Any info on Western Digital (WD) MTBF on Warranty Replacement drives?

Hi all-

Tried googling for “WD MTBF replacement drives” to find no info on this aspect. The drives I get back from Thailand always have a ‘white’ sticker, not the same red/white (at least for the Red and Red Pro NAS drives) sticker that comes on their retail drives.

I’m assuming these are simply refurbished drives, and I do recall previously that one of these warranty replacement drives died much sooner than a typical retail drive in one of my Synology boxes.

So my concern is if/when I throw in a warranty replacement if/when my ZFS (FreeNAS) array needs re-silvering that it may die during the resilvering process and potentially a lot worse on the Synology RAID boxes as they are older…?

There doesn’t seem to be much info in terms of MTBF on these warranty replacement drives or their performance standards.

Cheers M.

I presume they intentionally keep it vague, as they just use whatever passed their reform validation. Don’t they issue the refurb with a new, 1 year warranty, regardless of how long the warranty on the original had left?
The refurb would definitely have less life than a fresh drive, but performance should be about the same?

when i had to warranty a WD drive a 3 or 4 years ago, i got a refurb back with the remaining warranty on the original purchase. this drive is still in use today with no issues. the original drive had a 3 year warranty as i recall, i bought that sometime in 2014.
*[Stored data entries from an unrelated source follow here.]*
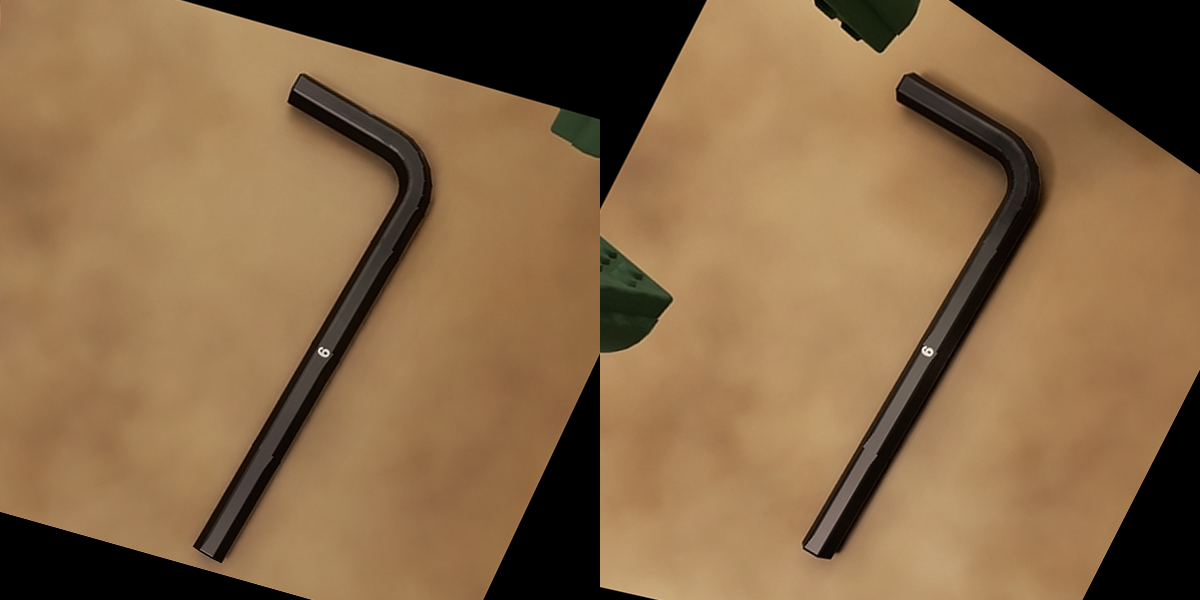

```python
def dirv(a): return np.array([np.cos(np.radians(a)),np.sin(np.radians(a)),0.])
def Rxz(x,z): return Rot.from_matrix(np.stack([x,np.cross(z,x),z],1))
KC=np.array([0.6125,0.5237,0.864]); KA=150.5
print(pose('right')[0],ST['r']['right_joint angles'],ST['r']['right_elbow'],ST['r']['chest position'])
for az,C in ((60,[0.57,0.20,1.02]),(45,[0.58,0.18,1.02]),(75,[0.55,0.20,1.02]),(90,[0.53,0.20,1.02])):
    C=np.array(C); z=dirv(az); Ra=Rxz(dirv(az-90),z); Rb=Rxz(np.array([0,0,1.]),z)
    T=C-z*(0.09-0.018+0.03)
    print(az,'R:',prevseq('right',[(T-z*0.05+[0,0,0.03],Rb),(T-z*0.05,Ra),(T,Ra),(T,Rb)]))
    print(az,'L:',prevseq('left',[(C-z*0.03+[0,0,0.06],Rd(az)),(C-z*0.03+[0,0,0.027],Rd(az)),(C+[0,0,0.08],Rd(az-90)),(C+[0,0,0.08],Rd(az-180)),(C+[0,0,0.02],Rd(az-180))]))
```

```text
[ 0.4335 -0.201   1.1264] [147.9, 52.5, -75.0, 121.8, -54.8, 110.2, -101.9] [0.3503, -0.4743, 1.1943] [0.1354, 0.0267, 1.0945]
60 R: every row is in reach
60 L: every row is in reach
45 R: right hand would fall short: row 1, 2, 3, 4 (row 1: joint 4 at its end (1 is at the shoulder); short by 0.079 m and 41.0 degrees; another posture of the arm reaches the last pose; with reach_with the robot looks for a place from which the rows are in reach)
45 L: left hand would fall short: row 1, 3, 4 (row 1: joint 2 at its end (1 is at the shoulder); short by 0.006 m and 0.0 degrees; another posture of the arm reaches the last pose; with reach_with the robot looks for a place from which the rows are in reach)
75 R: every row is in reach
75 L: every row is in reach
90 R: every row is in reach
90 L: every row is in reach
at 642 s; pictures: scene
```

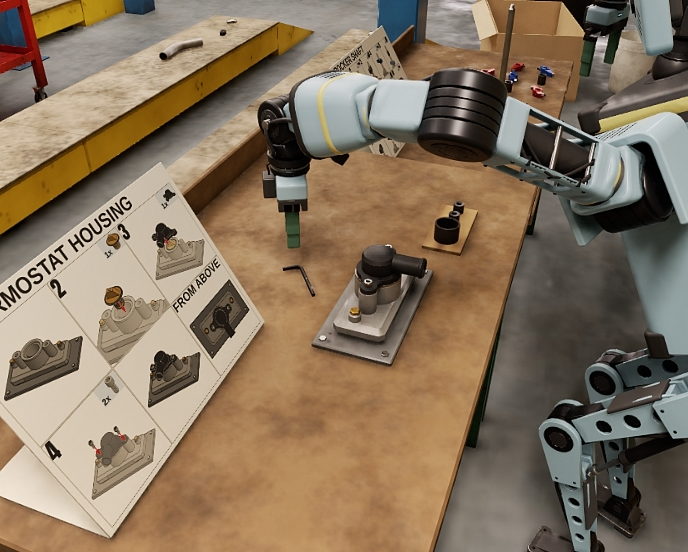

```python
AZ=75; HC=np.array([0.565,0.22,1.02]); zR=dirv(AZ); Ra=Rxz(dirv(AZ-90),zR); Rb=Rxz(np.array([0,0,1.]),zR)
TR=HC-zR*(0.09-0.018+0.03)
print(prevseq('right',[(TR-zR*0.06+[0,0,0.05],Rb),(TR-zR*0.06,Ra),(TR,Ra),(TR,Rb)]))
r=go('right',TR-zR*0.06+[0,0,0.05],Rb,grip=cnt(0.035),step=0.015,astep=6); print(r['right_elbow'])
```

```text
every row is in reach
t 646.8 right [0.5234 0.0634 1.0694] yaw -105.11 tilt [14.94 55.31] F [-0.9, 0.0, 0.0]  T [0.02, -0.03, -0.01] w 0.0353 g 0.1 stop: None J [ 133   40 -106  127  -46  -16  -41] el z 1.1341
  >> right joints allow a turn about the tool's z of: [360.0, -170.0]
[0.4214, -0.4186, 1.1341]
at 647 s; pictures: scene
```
It really depends upon the series or model of a drive, I’ve known users/workplaces who received either refurb or new drive based on their supply channel–failure rates on WD “Factory Refurbs” are no different than a “new drive” bath tub curve, some “Factory Refurbs” are typically QA tested drives which can no-longer be considered “new” and other “refurbs” could fall under a mix of customer/retail returns with a potential of a shorter MTBF. Generally you can’t check a refurb drive as some OEMs reset/recalculate the SMART status including the power-on-hours.

Most companies should be “testing” their refurbs, I’ve heard of fewer WD refurbs failing in the typical 3yr time frame–Seagate refurbs tend to follow a bath tub curve they either fail within 3-6 months or last 6 yrs :open_mouth: (their 3TB HDD series is proof of this, a high number were bad either from a firmware or QA side of things with replacements being equally as questionable–if the drive from that dark era managed to last 2yrs, it was pure luck)

It’s always a good idea to do a 100% write/read cycle on new drives. If they are going to die early that often shows up faults like reallocated sectors which give you a hint. Only problem is it takes so long on large drives.